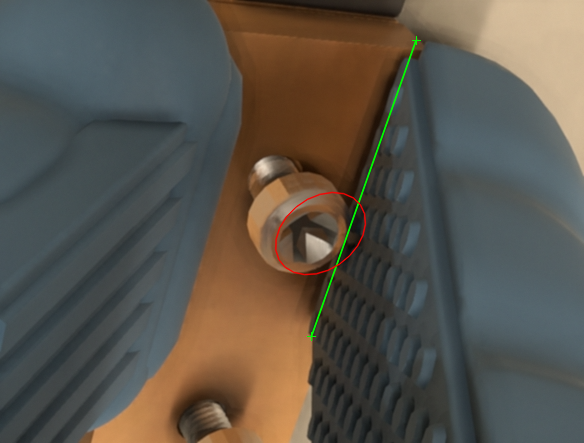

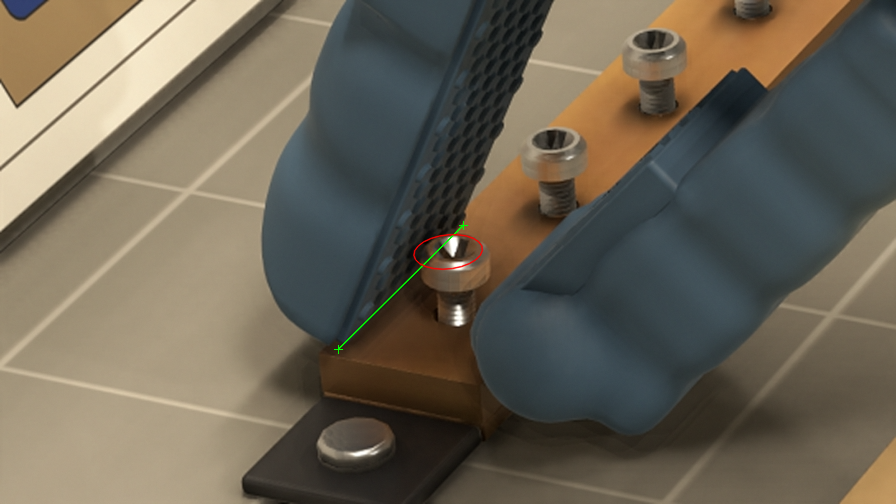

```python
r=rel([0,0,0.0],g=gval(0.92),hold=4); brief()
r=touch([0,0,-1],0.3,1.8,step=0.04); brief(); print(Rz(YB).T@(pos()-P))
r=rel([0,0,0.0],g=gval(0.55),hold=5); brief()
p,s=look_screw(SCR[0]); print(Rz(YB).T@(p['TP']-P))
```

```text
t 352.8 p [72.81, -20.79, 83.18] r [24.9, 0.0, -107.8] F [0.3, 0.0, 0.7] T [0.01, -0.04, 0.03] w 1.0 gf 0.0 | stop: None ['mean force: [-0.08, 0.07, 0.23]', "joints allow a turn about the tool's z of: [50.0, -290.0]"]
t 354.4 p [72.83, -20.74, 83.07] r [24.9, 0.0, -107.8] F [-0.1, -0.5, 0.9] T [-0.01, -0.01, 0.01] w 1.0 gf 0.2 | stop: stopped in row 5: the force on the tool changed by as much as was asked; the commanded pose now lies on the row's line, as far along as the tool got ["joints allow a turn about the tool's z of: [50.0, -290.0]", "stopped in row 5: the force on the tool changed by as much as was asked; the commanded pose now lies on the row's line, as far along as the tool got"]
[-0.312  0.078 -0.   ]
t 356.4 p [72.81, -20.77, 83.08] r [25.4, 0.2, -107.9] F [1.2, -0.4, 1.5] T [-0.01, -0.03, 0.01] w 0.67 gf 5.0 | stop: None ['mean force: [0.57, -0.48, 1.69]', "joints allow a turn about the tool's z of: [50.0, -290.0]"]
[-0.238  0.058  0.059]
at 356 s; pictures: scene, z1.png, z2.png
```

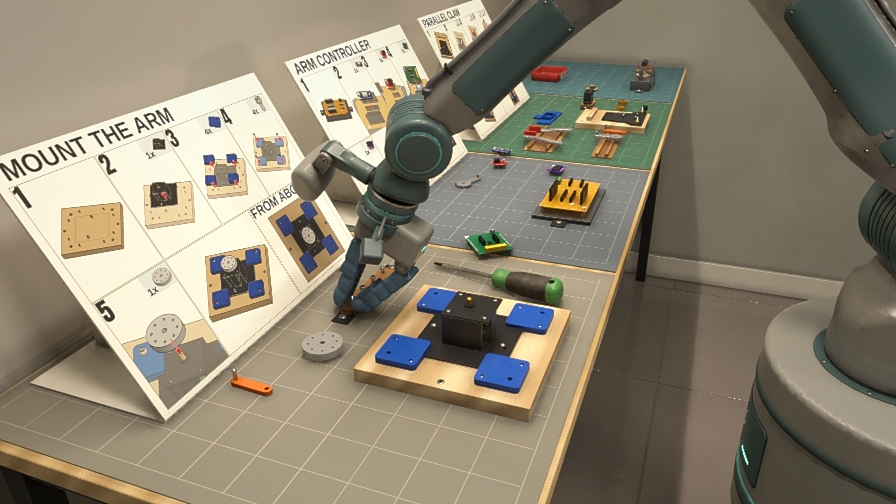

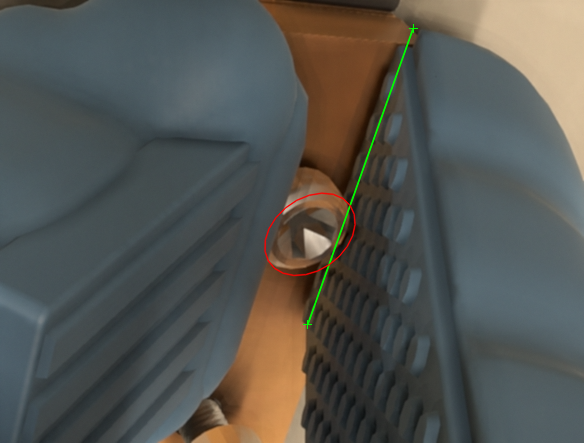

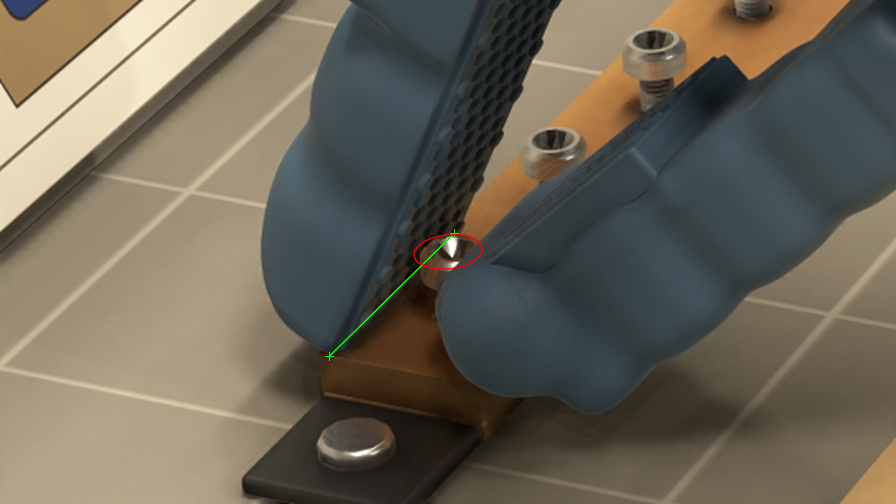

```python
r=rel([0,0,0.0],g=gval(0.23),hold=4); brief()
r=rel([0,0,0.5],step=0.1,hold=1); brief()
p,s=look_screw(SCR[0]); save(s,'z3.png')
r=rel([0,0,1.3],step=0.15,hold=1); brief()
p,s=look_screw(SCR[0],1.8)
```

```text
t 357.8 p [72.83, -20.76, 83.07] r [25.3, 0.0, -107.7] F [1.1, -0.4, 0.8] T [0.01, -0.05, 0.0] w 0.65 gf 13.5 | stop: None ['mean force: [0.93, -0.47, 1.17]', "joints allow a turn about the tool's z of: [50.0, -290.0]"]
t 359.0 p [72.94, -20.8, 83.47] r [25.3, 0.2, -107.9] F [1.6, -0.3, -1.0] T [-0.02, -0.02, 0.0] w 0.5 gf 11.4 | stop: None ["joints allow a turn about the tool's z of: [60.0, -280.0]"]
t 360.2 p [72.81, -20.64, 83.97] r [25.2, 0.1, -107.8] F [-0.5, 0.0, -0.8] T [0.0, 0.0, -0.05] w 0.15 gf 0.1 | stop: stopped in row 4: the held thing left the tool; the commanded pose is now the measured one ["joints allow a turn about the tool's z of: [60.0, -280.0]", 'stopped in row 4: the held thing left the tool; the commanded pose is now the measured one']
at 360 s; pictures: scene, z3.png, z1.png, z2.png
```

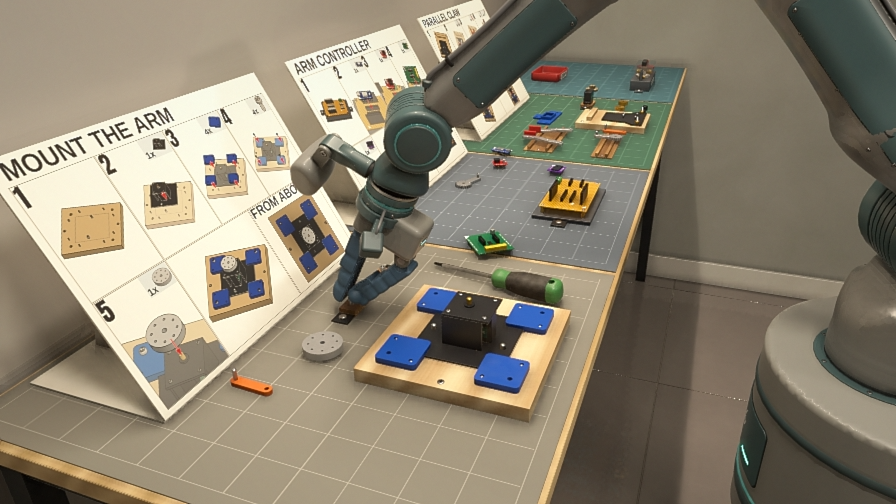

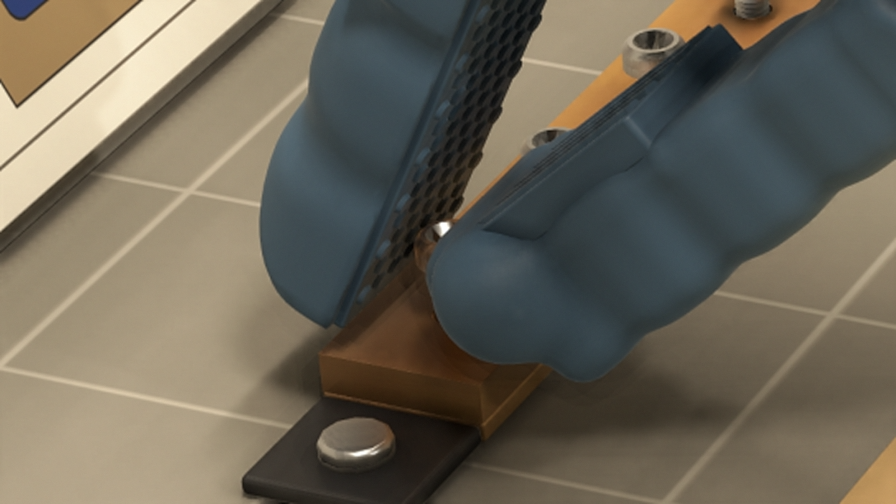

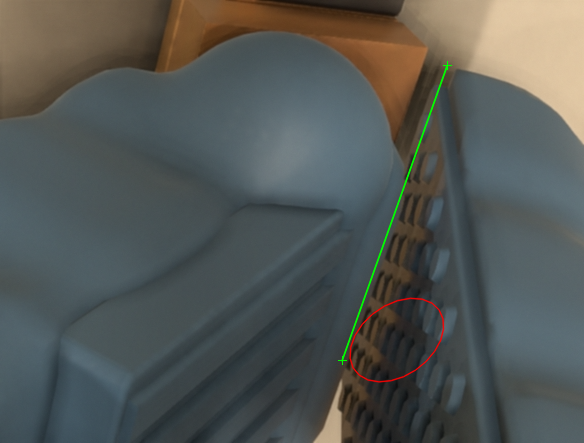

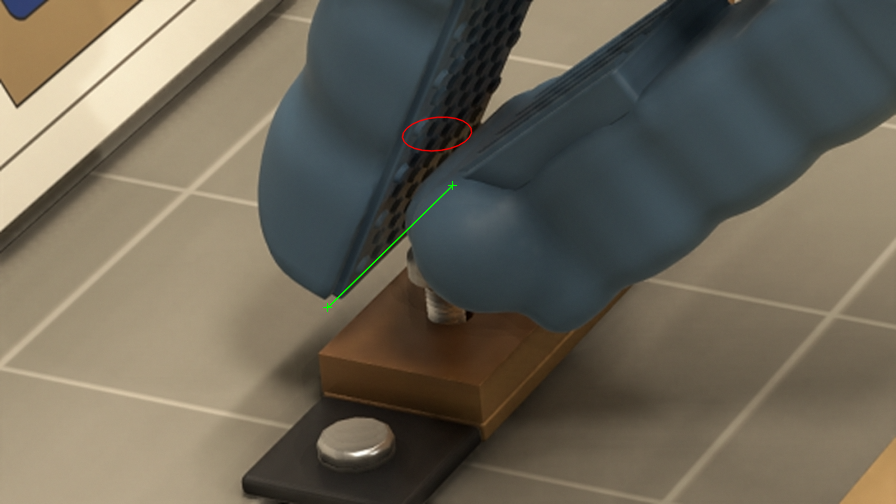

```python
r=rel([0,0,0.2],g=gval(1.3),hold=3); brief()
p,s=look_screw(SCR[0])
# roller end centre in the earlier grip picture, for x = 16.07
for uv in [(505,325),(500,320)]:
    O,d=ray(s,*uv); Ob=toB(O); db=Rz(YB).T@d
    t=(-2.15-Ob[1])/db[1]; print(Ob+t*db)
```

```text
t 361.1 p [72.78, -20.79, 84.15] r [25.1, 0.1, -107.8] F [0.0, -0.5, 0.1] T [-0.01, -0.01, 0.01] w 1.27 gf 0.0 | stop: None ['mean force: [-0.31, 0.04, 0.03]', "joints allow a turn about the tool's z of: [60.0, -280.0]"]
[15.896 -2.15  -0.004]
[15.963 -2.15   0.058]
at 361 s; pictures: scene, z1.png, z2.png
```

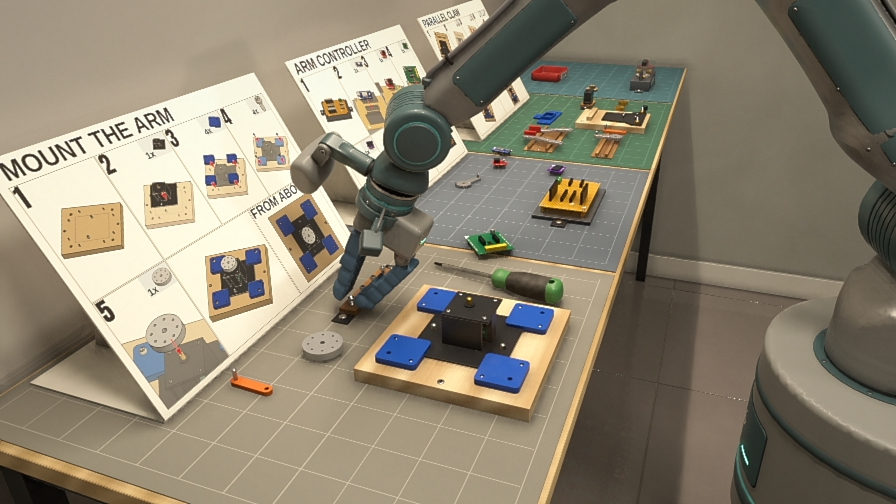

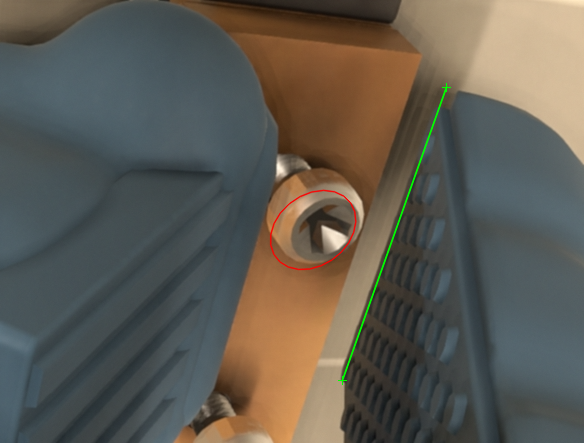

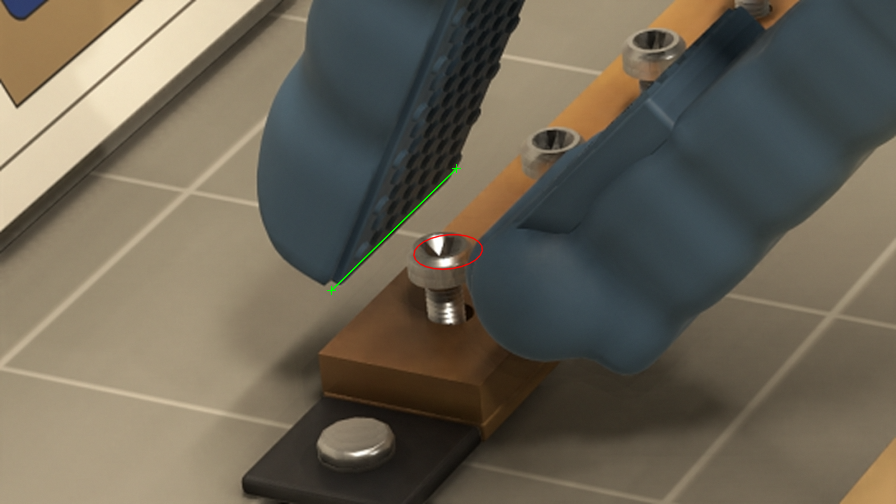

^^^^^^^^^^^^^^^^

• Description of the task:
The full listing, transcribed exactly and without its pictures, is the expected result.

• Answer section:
```python
r=rel([0,0,0.0],g=gval(0.92),hold=4); brief()
r=touch([0,0,-1],0.3,1.8,step=0.04); brief(); print(Rz(YB).T@(pos()-P))
r=rel([0,0,0.0],g=gval(0.55),hold=5); brief()
p,s=look_screw(SCR[0]); print(Rz(YB).T@(p['TP']-P))
```

```text
t 352.8 p [72.81, -20.79, 83.18] r [24.9, 0.0, -107.8] F [0.3, 0.0, 0.7] T [0.01, -0.04, 0.03] w 1.0 gf 0.0 | stop: None ['mean force: [-0.08, 0.07, 0.23]', "joints allow a turn about the tool's z of: [50.0, -290.0]"]
t 354.4 p [72.83, -20.74, 83.07] r [24.9, 0.0, -107.8] F [-0.1, -0.5, 0.9] T [-0.01, -0.01, 0.01] w 1.0 gf 0.2 | stop: stopped in row 5: the force on the tool changed by as much as was asked; the commanded pose now lies on the row's line, as far along as the tool got ["joints allow a turn about the tool's z of: [50.0, -290.0]", "stopped in row 5: the force on the tool changed by as much as was asked; the commanded pose now lies on the row's line, as far along as the tool got"]
[-0.312  0.078 -0.   ]
t 356.4 p [72.81, -20.77, 83.08] r [25.4, 0.2, -107.9] F [1.2, -0.4, 1.5] T [-0.01, -0.03, 0.01] w 0.67 gf 5.0 | stop: None ['mean force: [0.57, -0.48, 1.69]', "joints allow a turn about the tool's z of: [50.0, -290.0]"]
[-0.238  0.058  0.059]
at 356 s; pictures: scene, z1.png, z2.png
```




```python
r=rel([0,0,0.0],g=gval(0.23),hold=4); brief()
r=rel([0,0,0.5],step=0.1,hold=1); brief()
p,s=look_screw(SCR[0]); save(s,'z3.png')
r=rel([0,0,1.3],step=0.15,hold=1); brief()
p,s=look_screw(SCR[0],1.8)
```

```text
t 357.8 p [72.83, -20.76, 83.07] r [25.3, 0.0, -107.7] F [1.1, -0.4, 0.8] T [0.01, -0.05, 0.0] w 0.65 gf 13.5 | stop: None ['mean force: [0.93, -0.47, 1.17]', "joints allow a turn about the tool's z of: [50.0, -290.0]"]
t 359.0 p [72.94, -20.8, 83.47] r [25.3, 0.2, -107.9] F [1.6, -0.3, -1.0] T [-0.02, -0.02, 0.0] w 0.5 gf 11.4 | stop: None ["joints allow a turn about the tool's z of: [60.0, -280.0]"]
t 360.2 p [72.81, -20.64, 83.97] r [25.2, 0.1, -107.8] F [-0.5, 0.0, -0.8] T [0.0, 0.0, -0.05] w 0.15 gf 0.1 | stop: stopped in row 4: the held thing left the tool; the commanded pose is now the measured one ["joints allow a turn about the tool's z of: [60.0, -280.0]", 'stopped in row 4: the held thing left the tool; the commanded pose is now the measured one']
at 360 s; pictures: scene, z3.png, z1.png, z2.png
```





```python
r=rel([0,0,0.2],g=gval(1.3),hold=3); brief()
p,s=look_screw(SCR[0])
# roller end centre in the earlier grip picture, for x = 16.07
for uv in [(505,325),(500,320)]:
    O,d=ray(s,*uv); Ob=toB(O); db=Rz(YB).T@d
    t=(-2.15-Ob[1])/db[1]; print(Ob+t*db)
```

```text
t 361.1 p [72.78, -20.79, 84.15] r [25.1, 0.1, -107.8] F [0.0, -0.5, 0.1] T [-0.01, -0.01, 0.01] w 1.27 gf 0.0 | stop: None ['mean force: [-0.31, 0.04, 0.03]', "joints allow a turn about the tool's z of: [60.0, -280.0]"]
[15.896 -2.15  -0.004]
[15.963 -2.15   0.058]
at 361 s; pictures: scene, z1.png, z2.png
```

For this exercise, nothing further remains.